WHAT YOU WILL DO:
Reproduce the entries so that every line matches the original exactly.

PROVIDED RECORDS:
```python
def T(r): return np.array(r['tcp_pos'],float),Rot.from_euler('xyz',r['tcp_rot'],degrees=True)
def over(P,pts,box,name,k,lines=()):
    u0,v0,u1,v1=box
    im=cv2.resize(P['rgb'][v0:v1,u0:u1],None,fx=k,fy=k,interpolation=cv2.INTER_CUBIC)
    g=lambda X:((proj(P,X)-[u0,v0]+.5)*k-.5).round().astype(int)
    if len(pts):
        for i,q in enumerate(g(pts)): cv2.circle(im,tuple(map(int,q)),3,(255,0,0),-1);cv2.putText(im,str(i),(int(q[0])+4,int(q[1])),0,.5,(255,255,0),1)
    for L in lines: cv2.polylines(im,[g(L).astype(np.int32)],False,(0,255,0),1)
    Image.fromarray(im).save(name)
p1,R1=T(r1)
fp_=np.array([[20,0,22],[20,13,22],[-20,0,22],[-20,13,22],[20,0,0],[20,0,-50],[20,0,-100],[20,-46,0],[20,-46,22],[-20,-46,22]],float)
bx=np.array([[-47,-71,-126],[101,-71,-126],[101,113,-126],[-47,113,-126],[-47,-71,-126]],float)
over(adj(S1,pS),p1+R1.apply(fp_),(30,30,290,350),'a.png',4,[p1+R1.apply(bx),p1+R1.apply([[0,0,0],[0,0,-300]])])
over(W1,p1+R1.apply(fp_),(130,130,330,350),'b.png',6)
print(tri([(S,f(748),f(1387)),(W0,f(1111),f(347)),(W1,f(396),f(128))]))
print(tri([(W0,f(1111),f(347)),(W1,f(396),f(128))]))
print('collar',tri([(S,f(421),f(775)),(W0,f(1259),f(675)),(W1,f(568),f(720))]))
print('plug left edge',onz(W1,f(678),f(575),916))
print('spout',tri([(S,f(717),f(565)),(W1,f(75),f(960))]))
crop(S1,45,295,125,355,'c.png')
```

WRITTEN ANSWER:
```python
def T(r): return np.array(r['tcp_pos'],float),Rot.from_euler('xyz',r['tcp_rot'],degrees=True)
def over(P,pts,box,name,k,lines=()):
    u0,v0,u1,v1=box
    im=cv2.resize(P['rgb'][v0:v1,u0:u1],None,fx=k,fy=k,interpolation=cv2.INTER_CUBIC)
    g=lambda X:((proj(P,X)-[u0,v0]+.5)*k-.5).round().astype(int)
    if len(pts):
        for i,q in enumerate(g(pts)): cv2.circle(im,tuple(map(int,q)),3,(255,0,0),-1);cv2.putText(im,str(i),(int(q[0])+4,int(q[1])),0,.5,(255,255,0),1)
    for L in lines: cv2.polylines(im,[g(L).astype(np.int32)],False,(0,255,0),1)
    Image.fromarray(im).save(name)
p1,R1=T(r1)
fp_=np.array([[20,0,22],[20,13,22],[-20,0,22],[-20,13,22],[20,0,0],[20,0,-50],[20,0,-100],[20,-46,0],[20,-46,22],[-20,-46,22]],float)
bx=np.array([[-47,-71,-126],[101,-71,-126],[101,113,-126],[-47,113,-126],[-47,-71,-126]],float)
over(adj(S1,pS),p1+R1.apply(fp_),(30,30,290,350),'a.png',4,[p1+R1.apply(bx),p1+R1.apply([[0,0,0],[0,0,-300]])])
over(W1,p1+R1.apply(fp_),(130,130,330,350),'b.png',6)
print(tri([(S,f(748),f(1387)),(W0,f(1111),f(347)),(W1,f(396),f(128))]))
print(tri([(W0,f(1111),f(347)),(W1,f(396),f(128))]))
print('collar',tri([(S,f(421),f(775)),(W0,f(1259),f(675)),(W1,f(568),f(720))]))
print('plug left edge',onz(W1,f(678),f(575),916))
print('spout',tri([(S,f(717),f(565)),(W1,f(75),f(960))]))
crop(S1,45,295,125,355,'c.png')
```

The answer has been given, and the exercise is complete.